Chauvel, who will lead Michel et Augustin’s push into the US, regularly mentions the word “fun”. He points to the different packaging the company uses for the same SKU, a method he says helps the business interact with consumers at a time when it lacked the budget for mass-media campaigns. “We are the only one in the food industry to, when we print packaging for an SKU, we print it in four or six different versions,” he says. “It’s our first media. Of course we use social media and we start to do TV campaigns in France but our first media is our products. We sell 30m products a year so that’s 30m contacts [with consumers].
However, Michel et Augustin is stepping up its investment not just in overseas expansion but also in marketing thanks to a recent change of control at the company. Last summer, French investment fund Artemis, which counts Christie’s auction house and the Chateau Latour vineyard among its assets, increased its stake in Michel et Augustin from 25% to 70%. De Rovira and Paluel-Malmont hold the other 30% of the business.
Artemis first invested in Michel et Augustin in 2008 but the fund’s fresh investment has enabled the company to move forward with its ambition to break into the US and set up a local team within the market and launch the TV push in France.
The firm will embark on another round of TV and cinema advertising in France this autumn to look to build on what Chauvel calls on the “huge potential” for the business in its domestic market.
However, Michel et Augustin is likely to add a raft of markets to its international roster, preferring in the short term to focus on entering the US.
Nevertheless, the company, which does not make its products, using third-party manufacturers, could look to start up its own production, Chauvel indicates. “We are thinking of having our own plant on a specific product – the chocolate mousse,” he says. “This is one of the best-selling products in the range now. We are approaching the critical point of doing this investment of having our own production. The first move to be a real manufacturer could be on the chocolate mousse. It could be next year.”

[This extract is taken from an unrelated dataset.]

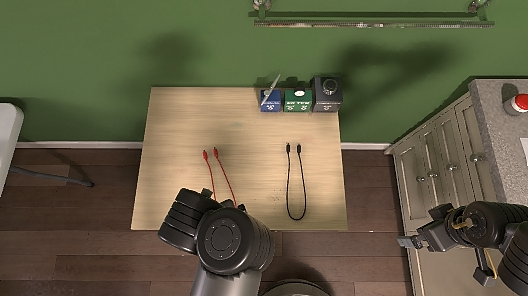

Over almost a decade, Michel et Augustin, with some quirky marketing and a focus on carving out premium niches and large categories, has succeeded in gaining – and retaining a foothold – in France and in select overseas markets. As is to be expected, there have been some mis-steps along the way – a move into smoothies was tried and discarded – but the company has enjoyed rapid growth and, with the backing of Artemis, is hoping to make further strides at home and abroad.